Dziś czuję się jak Waligóra i Wyrwidąb razem wzięci. Co prawda nie uratowałam żadnego miasta, a za żonę nie chcę żadnej księżniczki, ale czuję się jakbym pokonała smoka. To taka trochę przenośnia, bo mam jakieś poczucie wewnętrznej walki. Ale tylko czasem dociera do mnie, że jestem takim dzielnym rycerzem. A dziś naprawdę to czuję i wiem, że mogę jeszcze więcej, a to wszystko dzięki ludziom, jakich spotykam na swojej drodze. Jesteście cudowni.
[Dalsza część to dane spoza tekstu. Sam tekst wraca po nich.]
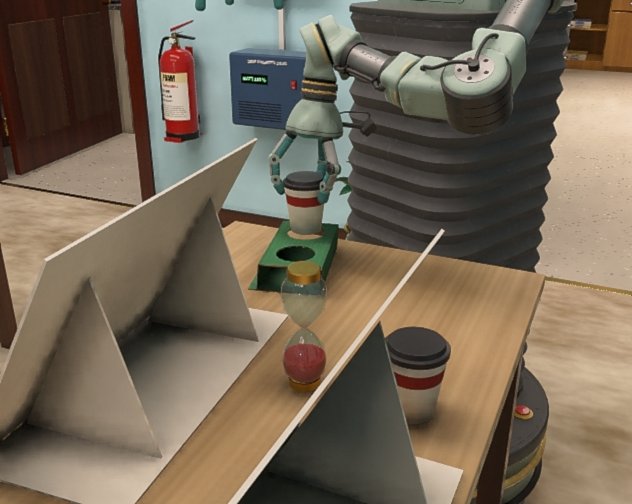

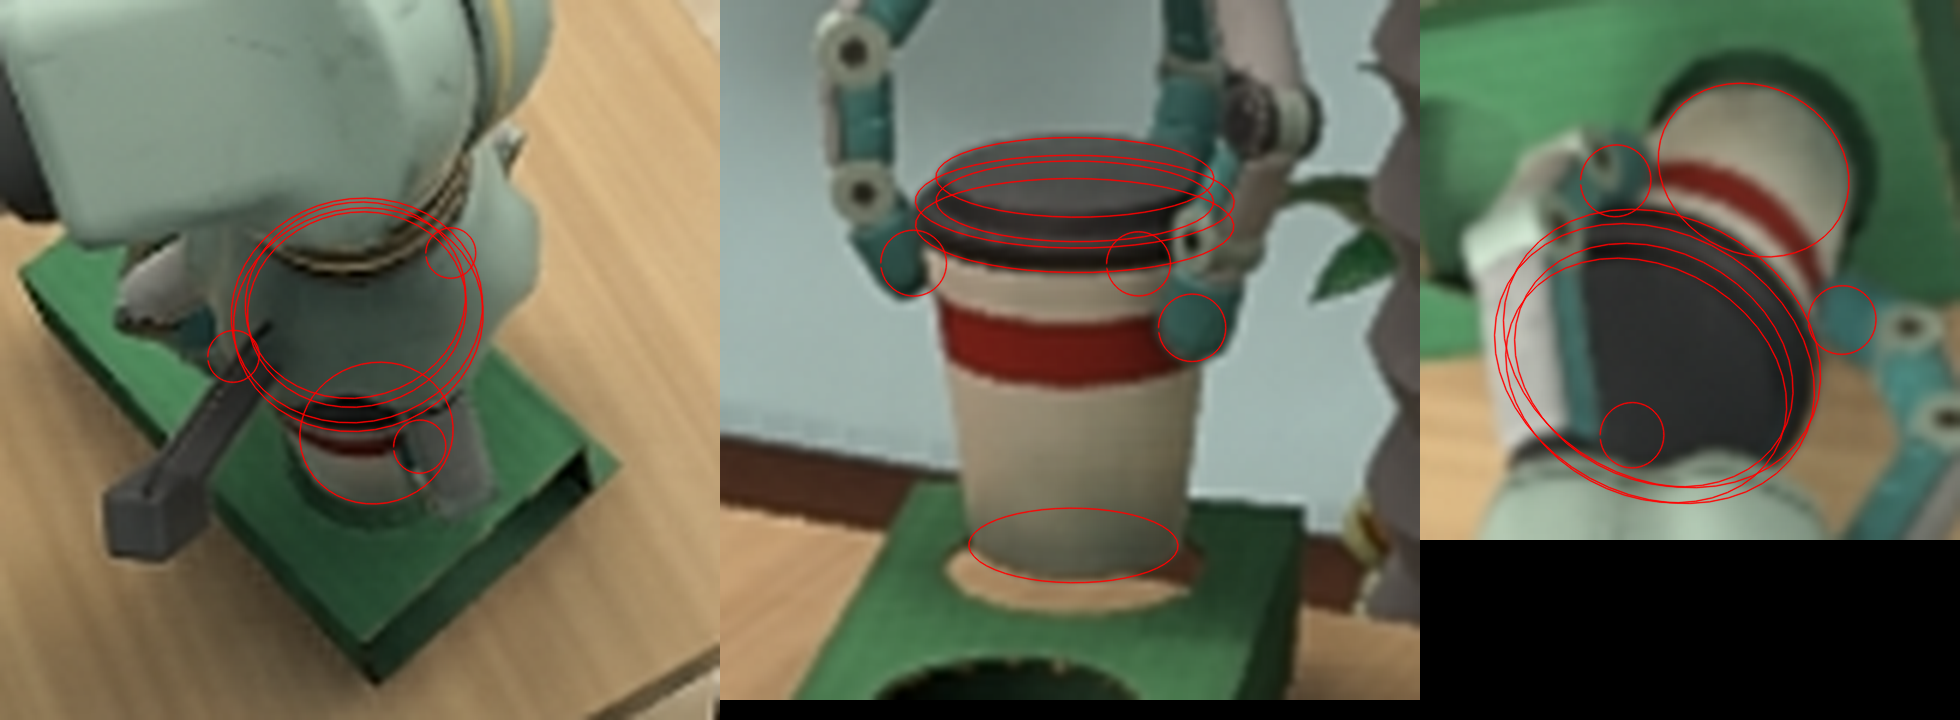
W Unicornie , na cowtorkowych zajęciach od całej grupy i Uli usłyszałam wiele ciepłych słów i mnóstwo wsparcia. A od niejakiego Staszka wyznanie miłosne. To jest coś...
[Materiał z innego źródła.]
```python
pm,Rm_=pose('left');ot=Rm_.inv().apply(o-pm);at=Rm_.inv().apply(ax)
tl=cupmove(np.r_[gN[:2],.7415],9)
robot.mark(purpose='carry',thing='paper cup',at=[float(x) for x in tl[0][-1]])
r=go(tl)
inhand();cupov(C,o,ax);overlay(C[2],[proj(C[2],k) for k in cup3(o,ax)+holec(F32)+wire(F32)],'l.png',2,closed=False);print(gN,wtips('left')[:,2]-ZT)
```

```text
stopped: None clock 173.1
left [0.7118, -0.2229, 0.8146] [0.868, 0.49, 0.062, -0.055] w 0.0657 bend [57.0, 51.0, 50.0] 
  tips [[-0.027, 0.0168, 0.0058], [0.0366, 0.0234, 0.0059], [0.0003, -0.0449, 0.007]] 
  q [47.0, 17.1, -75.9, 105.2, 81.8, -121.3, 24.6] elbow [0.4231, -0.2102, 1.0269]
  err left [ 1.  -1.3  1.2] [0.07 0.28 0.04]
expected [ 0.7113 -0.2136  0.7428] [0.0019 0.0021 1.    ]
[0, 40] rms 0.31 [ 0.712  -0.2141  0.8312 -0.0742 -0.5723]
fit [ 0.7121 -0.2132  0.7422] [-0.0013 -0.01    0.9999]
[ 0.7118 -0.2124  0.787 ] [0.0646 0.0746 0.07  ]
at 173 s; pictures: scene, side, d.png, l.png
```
A na deserek, po włączeniu skrzynki pocztowej czekał niespodziewany list, który sprawił mi wiele radości. Poczułam się taka ważna, bo osoba, która mnie nie zna napisała tak:
"(...)Mam nadzieję, że wygrasz swoją bitwę, a później całą wojnę. Oglądając twoje zdjęcia zauważyłam w twoich oczach chęć życia, więc się nie poddawaj i walcz o nie ze wszystkich sił!!!!!!!!!!!!! W chwilach zwątpienia myśl o najbliższych i tak jak pięknie napisałaś cyt. "Przecież nikt z nas nie wie ile dni, miesięcy czy lat nam zostało. (...) Zawsze, nawet w najtrudniejszych chwilach, chcę walczyć do końca o swoje życie".
WALCZ, A JA TRZYMAM KCIUKI ZA TWOJĄ WYGRANĄ!"
To takie cudne zwieńczenie cudnego dnia...

poniedziałek, 1 marca 2010

Wizyta w Warszawie

Dzisiejszy dzień był pełen emocji, ale samych pozytywnych. Na wizycie w Warszawie dowiedzieliśmy się dobrych wiadomości. Lek działa, bo nie pojawiły się nowe zmiany, a te istniejące mają ostre obrysy. Oznacza to, że nie robią nacieków na zdrowe komórki.
A naszej Kochanej Sylwii dziękujemy za gościnę i pyszną kolację.